The Archive engine currently archives at a mailbox database level, however does NOT pull emails out of the existing mailbox store, they are all kept in the same store, which in the initial release, removes its usefulness as a way of managing mail store size, however what it does add is a whole lot of very useful functionality around compliance.

here’s a quick list of features that it brings;

  • removing the reliance for PST – been able to remove the threats that PST files bring to the integrity of a corporate email system, as PST’s allow for both data loss from an organisation and also removes the enterprise admin control over email.
  • global archive/compliance search – the ability to search for message threads and content across the entire organisation in the event of needing to meet a compliance mail retrieval request. this will also search archives and deleted emails in association with the correctly defined compliance and retention rules.
  • Message archiving now allows archived messages to be seen in OWA, if users use archive PST, then these are no longer available to web client sessions.
  • Protection – ability to define protection rules across your Exchange organisation.
    • rule classification – ability to assign global rights management rules at an Exchange level, rather than relying on users implementing them
    • legal hold policy – define policies around retention and the tracking of  changes and deletion of emails
  • retention policy – the ability to set mail retention policies

Step in the right direction in terms of compliance rules. However the archive only archiving messages within the same mailbox database, means it doesn’t meet the needs of many archive users, to manage their mailbox database size. The suggestion is this will come with SP1. At the moment looks as though the archiving  is there more to drive the compliance features, rather than as an enterprise archive solution.

Optimised for software and services

One of the most talked about topics in the IT industry at the minute is that of cloud services, this is a huge strategic direction for Microsoft with their own expanding cloud offerings, from online versions of Exchange/SharePoint and OCS…via Azure all the way to Xbox live, Microsoft have a large range of cloud offerings.

Exchange 2010 plays right along with that and is engineered with it in mind, with much closer integration for, what is pretty unique to Microsoft’s view of the cloud world, the mix of on-premise and cloud.

What looks likely to be coming is the ability to manage your online and on-premise exchange via a single console, looking forward to seeing that.
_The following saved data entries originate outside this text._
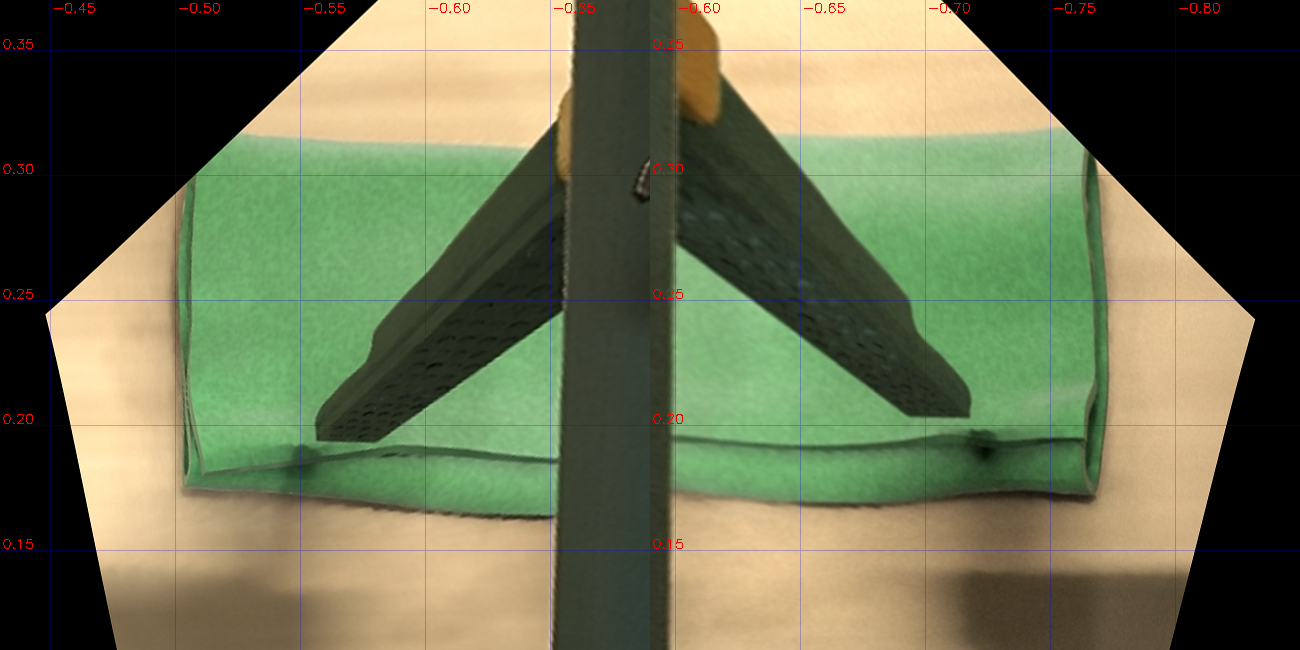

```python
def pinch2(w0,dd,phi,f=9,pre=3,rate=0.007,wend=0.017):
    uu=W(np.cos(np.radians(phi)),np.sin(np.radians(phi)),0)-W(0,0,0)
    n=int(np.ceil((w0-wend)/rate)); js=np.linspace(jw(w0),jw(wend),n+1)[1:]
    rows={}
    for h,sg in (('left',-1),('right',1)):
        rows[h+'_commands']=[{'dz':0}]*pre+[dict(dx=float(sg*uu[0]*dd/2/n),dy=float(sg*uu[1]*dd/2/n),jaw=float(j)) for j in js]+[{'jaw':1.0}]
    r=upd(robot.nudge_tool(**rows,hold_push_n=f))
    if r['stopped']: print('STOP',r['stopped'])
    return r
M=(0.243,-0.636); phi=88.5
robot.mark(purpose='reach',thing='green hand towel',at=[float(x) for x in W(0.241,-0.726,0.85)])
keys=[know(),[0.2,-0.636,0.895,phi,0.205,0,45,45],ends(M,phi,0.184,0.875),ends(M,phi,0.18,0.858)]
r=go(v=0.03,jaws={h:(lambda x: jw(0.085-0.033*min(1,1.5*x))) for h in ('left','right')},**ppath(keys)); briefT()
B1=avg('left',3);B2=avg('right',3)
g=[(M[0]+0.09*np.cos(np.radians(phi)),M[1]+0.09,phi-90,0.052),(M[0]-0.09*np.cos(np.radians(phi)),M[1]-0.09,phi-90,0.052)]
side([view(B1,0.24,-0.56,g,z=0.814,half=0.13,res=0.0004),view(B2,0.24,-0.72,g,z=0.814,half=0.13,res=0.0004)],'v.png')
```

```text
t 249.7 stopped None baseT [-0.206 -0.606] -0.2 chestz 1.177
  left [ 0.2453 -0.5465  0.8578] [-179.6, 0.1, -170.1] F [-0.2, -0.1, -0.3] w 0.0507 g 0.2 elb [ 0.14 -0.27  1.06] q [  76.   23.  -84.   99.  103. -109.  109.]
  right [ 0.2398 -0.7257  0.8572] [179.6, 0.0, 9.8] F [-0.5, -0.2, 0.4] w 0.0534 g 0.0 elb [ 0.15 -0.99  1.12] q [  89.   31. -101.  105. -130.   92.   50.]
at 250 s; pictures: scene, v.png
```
You get full GAL integration shared free/busy information etc…making it a pretty seamless experience. This is a huge differentiator for Microsoft in our opinion, as the likes of Google for example, can’t give you that mixed and integrated solution, preferring the all or nothing approach, which can be off putting for many businesses.

Summary

Appreciate that this is a pretty high level overview, but just wanted to try and share the key points that Julian covered in around 2 1/2 hours.
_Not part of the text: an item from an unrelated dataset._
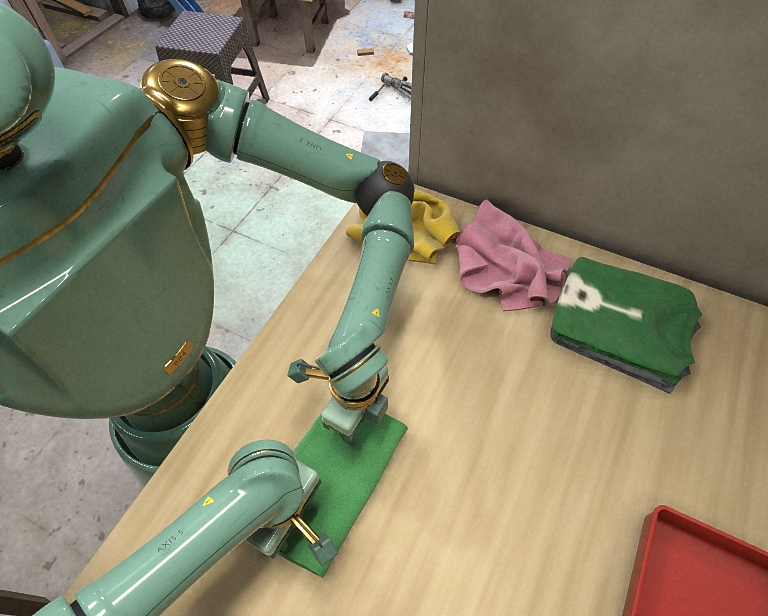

If you want my information, of course we have Exchange 2010 available in our labs here for you if you want to contact us at microsoft@gardnersystems.co.uk and more than happy to arrange demo labs where appropriate.

 

Of course plenty of stuff on both the general Microsoft web site – http://www.microsoft.com/exchange/2010/en/us/default.aspx

and the Exchange team BLOG is always worth a read… http://msexchangeteam.com/

As one of attendees said to me last week… the best version of Exchange by a long way! – high praise indeed!